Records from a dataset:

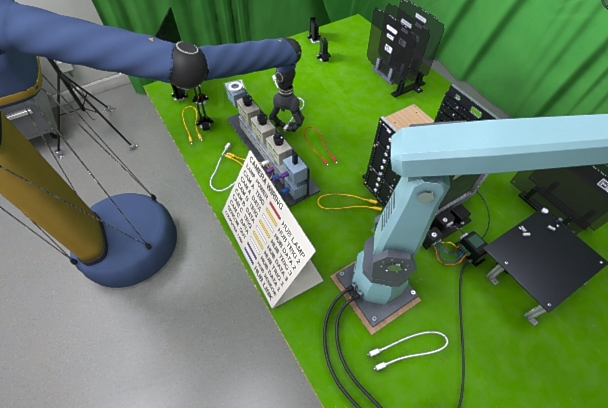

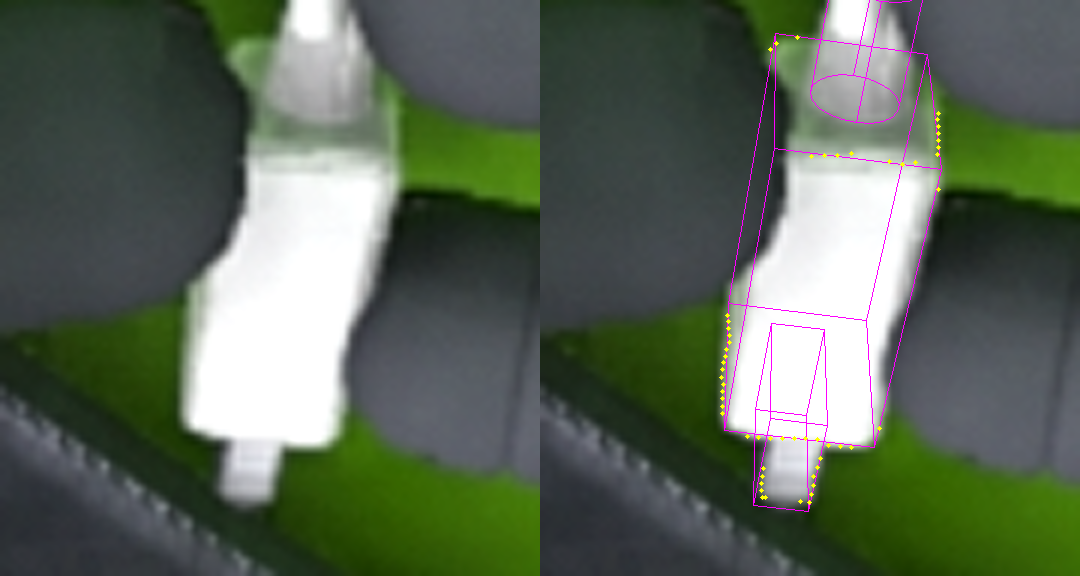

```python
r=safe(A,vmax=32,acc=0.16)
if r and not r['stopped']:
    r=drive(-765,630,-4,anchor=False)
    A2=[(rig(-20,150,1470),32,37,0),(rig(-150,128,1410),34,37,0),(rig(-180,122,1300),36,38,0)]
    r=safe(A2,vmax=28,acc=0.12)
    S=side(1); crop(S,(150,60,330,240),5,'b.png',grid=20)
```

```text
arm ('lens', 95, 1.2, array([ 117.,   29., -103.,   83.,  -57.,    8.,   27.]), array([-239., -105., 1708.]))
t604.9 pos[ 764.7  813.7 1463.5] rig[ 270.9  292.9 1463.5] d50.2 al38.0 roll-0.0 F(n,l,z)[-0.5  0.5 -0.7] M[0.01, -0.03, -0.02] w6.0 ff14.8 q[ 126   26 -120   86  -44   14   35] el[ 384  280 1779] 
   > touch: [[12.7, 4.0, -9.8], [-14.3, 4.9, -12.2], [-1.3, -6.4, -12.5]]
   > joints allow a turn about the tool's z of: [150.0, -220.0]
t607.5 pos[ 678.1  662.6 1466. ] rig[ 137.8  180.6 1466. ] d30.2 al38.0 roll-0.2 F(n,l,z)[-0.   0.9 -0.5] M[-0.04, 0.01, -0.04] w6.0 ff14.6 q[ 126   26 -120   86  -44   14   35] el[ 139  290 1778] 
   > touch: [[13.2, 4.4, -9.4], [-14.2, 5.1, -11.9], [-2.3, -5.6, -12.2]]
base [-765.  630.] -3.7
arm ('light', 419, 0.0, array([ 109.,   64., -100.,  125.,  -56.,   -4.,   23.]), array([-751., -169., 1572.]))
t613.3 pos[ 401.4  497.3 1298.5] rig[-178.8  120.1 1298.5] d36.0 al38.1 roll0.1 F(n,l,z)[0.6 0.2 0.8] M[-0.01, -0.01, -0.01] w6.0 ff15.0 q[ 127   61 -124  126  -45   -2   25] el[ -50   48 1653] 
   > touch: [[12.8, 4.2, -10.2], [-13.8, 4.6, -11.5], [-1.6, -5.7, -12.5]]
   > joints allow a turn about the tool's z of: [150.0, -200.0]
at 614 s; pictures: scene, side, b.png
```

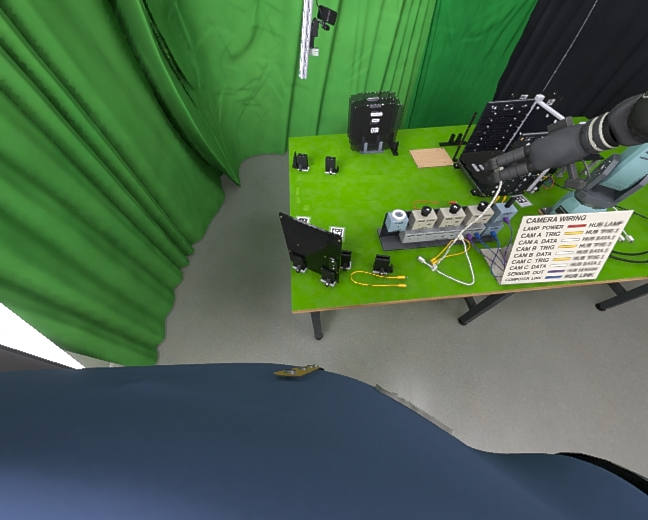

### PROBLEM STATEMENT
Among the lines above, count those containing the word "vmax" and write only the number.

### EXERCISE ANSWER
2